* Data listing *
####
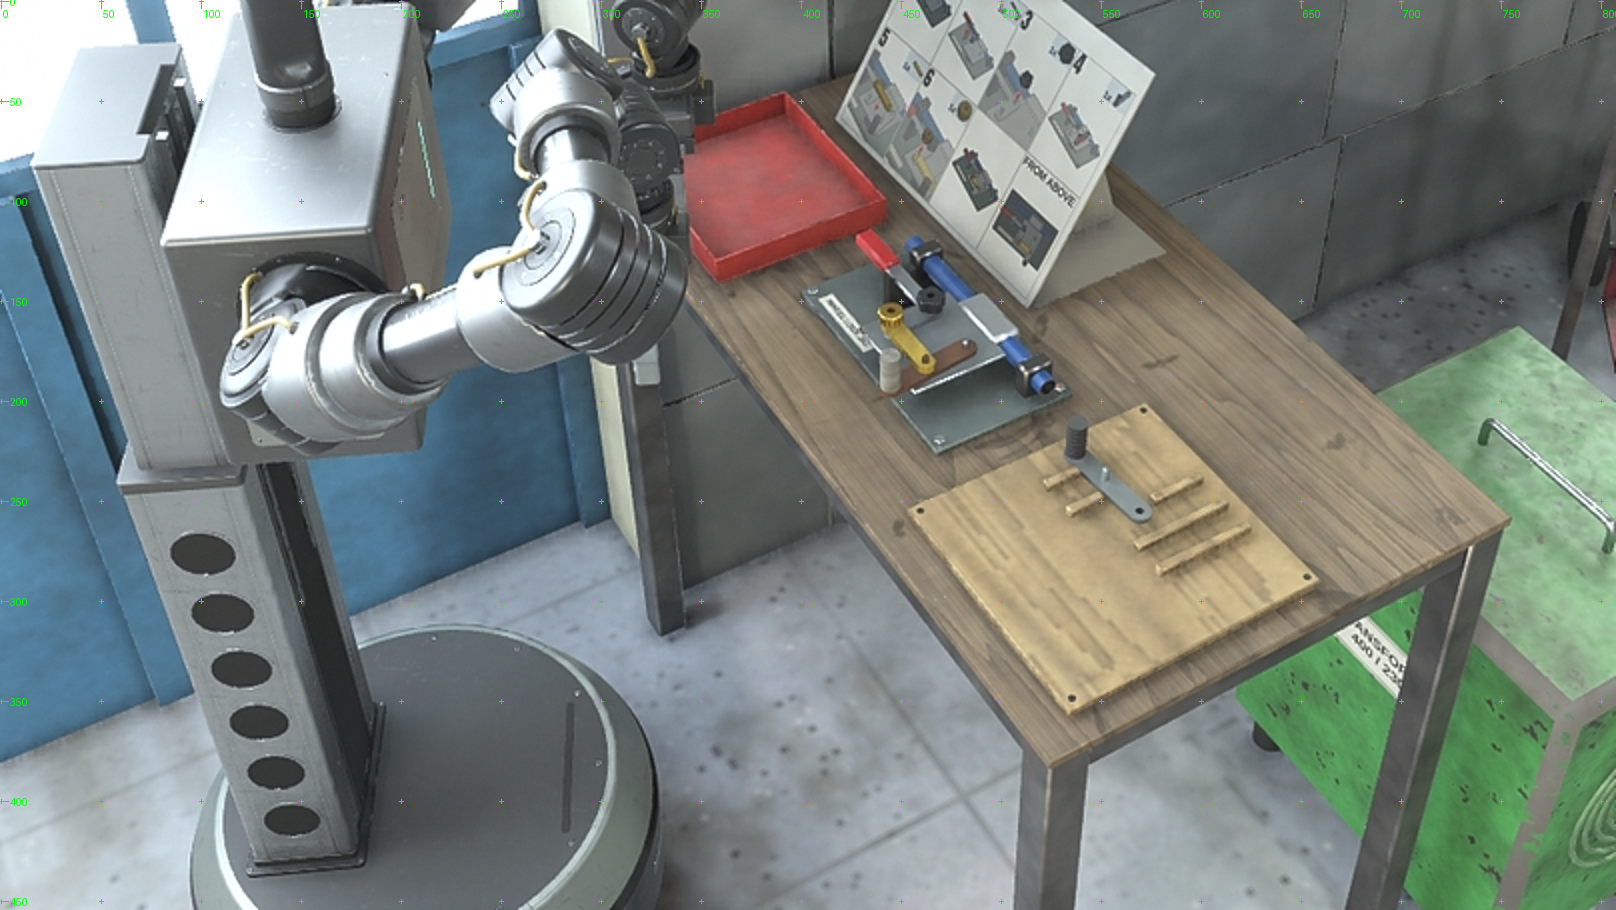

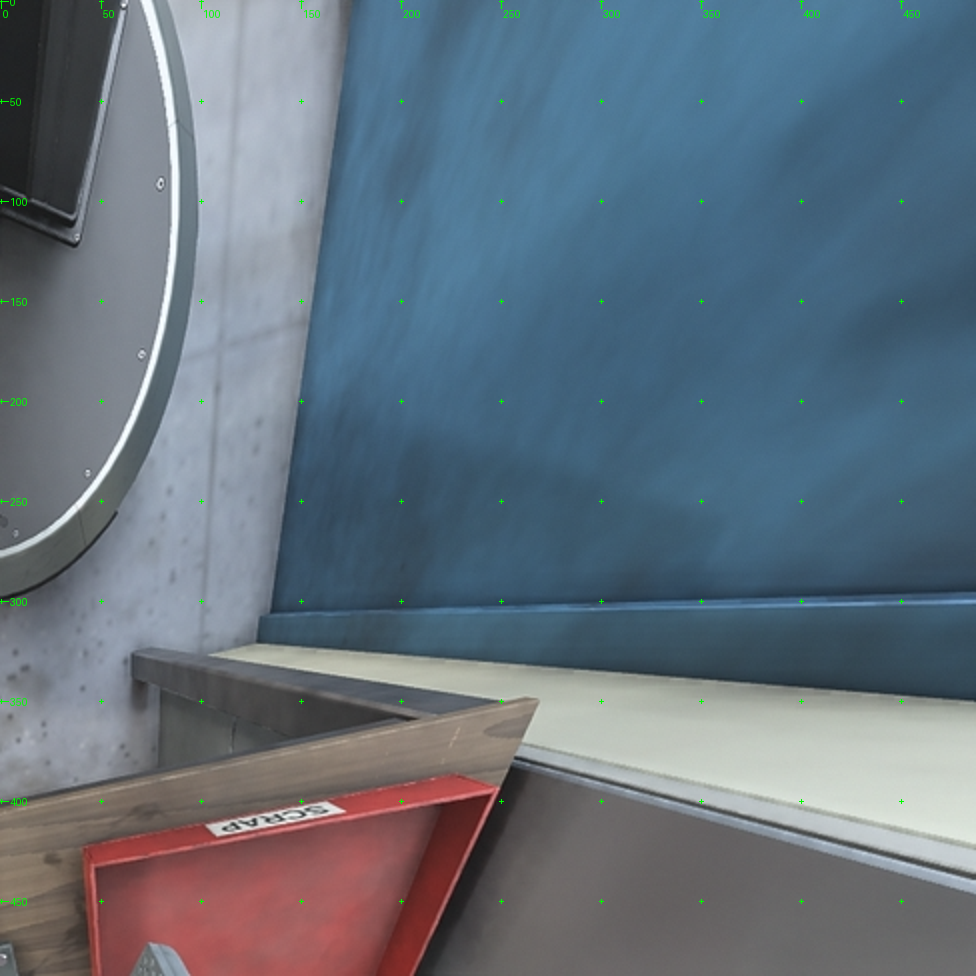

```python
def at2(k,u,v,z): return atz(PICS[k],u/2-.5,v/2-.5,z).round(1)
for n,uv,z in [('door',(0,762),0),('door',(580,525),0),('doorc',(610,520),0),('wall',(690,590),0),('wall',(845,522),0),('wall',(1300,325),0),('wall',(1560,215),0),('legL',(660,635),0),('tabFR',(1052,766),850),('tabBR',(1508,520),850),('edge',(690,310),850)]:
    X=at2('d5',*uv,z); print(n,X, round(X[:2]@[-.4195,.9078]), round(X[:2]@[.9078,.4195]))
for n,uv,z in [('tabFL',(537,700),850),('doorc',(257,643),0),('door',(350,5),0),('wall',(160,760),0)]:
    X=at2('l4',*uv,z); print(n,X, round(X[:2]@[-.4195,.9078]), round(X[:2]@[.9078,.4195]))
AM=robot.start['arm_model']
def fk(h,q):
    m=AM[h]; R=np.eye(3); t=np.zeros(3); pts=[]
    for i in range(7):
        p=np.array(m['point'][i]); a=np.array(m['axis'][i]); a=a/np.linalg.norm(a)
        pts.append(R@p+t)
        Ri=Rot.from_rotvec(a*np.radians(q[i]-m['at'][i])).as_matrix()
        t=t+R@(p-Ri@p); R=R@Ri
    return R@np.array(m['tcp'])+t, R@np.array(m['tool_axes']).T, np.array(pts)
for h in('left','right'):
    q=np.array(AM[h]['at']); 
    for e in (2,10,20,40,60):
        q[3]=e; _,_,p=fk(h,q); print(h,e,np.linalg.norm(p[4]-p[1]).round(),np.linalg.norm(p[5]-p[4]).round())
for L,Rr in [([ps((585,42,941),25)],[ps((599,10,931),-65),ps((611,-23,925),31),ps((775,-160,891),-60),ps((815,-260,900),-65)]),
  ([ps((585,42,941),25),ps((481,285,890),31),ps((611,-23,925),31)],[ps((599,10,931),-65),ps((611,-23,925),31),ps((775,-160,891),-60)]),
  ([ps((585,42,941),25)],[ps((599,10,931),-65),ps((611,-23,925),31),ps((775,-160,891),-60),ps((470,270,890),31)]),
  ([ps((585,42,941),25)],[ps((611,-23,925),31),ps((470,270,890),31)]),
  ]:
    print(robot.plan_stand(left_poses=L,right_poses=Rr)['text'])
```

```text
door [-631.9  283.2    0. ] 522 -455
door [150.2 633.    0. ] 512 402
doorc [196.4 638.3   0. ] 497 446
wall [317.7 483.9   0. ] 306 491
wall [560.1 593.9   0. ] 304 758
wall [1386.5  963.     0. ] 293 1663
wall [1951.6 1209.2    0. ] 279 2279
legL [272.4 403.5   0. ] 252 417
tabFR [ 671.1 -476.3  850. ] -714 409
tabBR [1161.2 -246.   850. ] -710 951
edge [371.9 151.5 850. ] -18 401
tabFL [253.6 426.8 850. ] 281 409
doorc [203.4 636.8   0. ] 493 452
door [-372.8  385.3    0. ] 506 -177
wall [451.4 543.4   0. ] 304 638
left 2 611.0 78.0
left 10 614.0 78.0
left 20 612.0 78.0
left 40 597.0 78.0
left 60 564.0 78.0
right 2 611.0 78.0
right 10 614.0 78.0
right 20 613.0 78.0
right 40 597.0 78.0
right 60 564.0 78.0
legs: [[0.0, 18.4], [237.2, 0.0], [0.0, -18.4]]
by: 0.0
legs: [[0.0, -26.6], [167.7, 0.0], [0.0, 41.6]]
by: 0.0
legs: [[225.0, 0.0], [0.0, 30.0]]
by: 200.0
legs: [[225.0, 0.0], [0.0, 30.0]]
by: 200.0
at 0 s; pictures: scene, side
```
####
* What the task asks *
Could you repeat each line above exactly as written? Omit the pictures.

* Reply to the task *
```python
def at2(k,u,v,z): return atz(PICS[k],u/2-.5,v/2-.5,z).round(1)
for n,uv,z in [('door',(0,762),0),('door',(580,525),0),('doorc',(610,520),0),('wall',(690,590),0),('wall',(845,522),0),('wall',(1300,325),0),('wall',(1560,215),0),('legL',(660,635),0),('tabFR',(1052,766),850),('tabBR',(1508,520),850),('edge',(690,310),850)]:
    X=at2('d5',*uv,z); print(n,X, round(X[:2]@[-.4195,.9078]), round(X[:2]@[.9078,.4195]))
for n,uv,z in [('tabFL',(537,700),850),('doorc',(257,643),0),('door',(350,5),0),('wall',(160,760),0)]:
    X=at2('l4',*uv,z); print(n,X, round(X[:2]@[-.4195,.9078]), round(X[:2]@[.9078,.4195]))
AM=robot.start['arm_model']
def fk(h,q):
    m=AM[h]; R=np.eye(3); t=np.zeros(3); pts=[]
    for i in range(7):
        p=np.array(m['point'][i]); a=np.array(m['axis'][i]); a=a/np.linalg.norm(a)
        pts.append(R@p+t)
        Ri=Rot.from_rotvec(a*np.radians(q[i]-m['at'][i])).as_matrix()
        t=t+R@(p-Ri@p); R=R@Ri
    return R@np.array(m['tcp'])+t, R@np.array(m['tool_axes']).T, np.array(pts)
for h in('left','right'):
    q=np.array(AM[h]['at']); 
    for e in (2,10,20,40,60):
        q[3]=e; _,_,p=fk(h,q); print(h,e,np.linalg.norm(p[4]-p[1]).round(),np.linalg.norm(p[5]-p[4]).round())
for L,Rr in [([ps((585,42,941),25)],[ps((599,10,931),-65),ps((611,-23,925),31),ps((775,-160,891),-60),ps((815,-260,900),-65)]),
  ([ps((585,42,941),25),ps((481,285,890),31),ps((611,-23,925),31)],[ps((599,10,931),-65),ps((611,-23,925),31),ps((775,-160,891),-60)]),
  ([ps((585,42,941),25)],[ps((599,10,931),-65),ps((611,-23,925),31),ps((775,-160,891),-60),ps((470,270,890),31)]),
  ([ps((585,42,941),25)],[ps((611,-23,925),31),ps((470,270,890),31)]),
  ]:
    print(robot.plan_stand(left_poses=L,right_poses=Rr)['text'])
```

```text
door [-631.9  283.2    0. ] 522 -455
door [150.2 633.    0. ] 512 402
doorc [196.4 638.3   0. ] 497 446
wall [317.7 483.9   0. ] 306 491
wall [560.1 593.9   0. ] 304 758
wall [1386.5  963.     0. ] 293 1663
wall [1951.6 1209.2    0. ] 279 2279
legL [272.4 403.5   0. ] 252 417
tabFR [ 671.1 -476.3  850. ] -714 409
tabBR [1161.2 -246.   850. ] -710 951
edge [371.9 151.5 850. ] -18 401
tabFL [253.6 426.8 850. ] 281 409
doorc [203.4 636.8   0. ] 493 452
door [-372.8  385.3    0. ] 506 -177
wall [451.4 543.4   0. ] 304 638
left 2 611.0 78.0
left 10 614.0 78.0
left 20 612.0 78.0
left 40 597.0 78.0
left 60 564.0 78.0
right 2 611.0 78.0
right 10 614.0 78.0
right 20 613.0 78.0
right 40 597.0 78.0
right 60 564.0 78.0
legs: [[0.0, 18.4], [237.2, 0.0], [0.0, -18.4]]
by: 0.0
legs: [[0.0, -26.6], [167.7, 0.0], [0.0, 41.6]]
by: 0.0
legs: [[225.0, 0.0], [0.0, 30.0]]
by: 200.0
legs: [[225.0, 0.0], [0.0, 30.0]]
by: 200.0
at 0 s; pictures: scene, side
```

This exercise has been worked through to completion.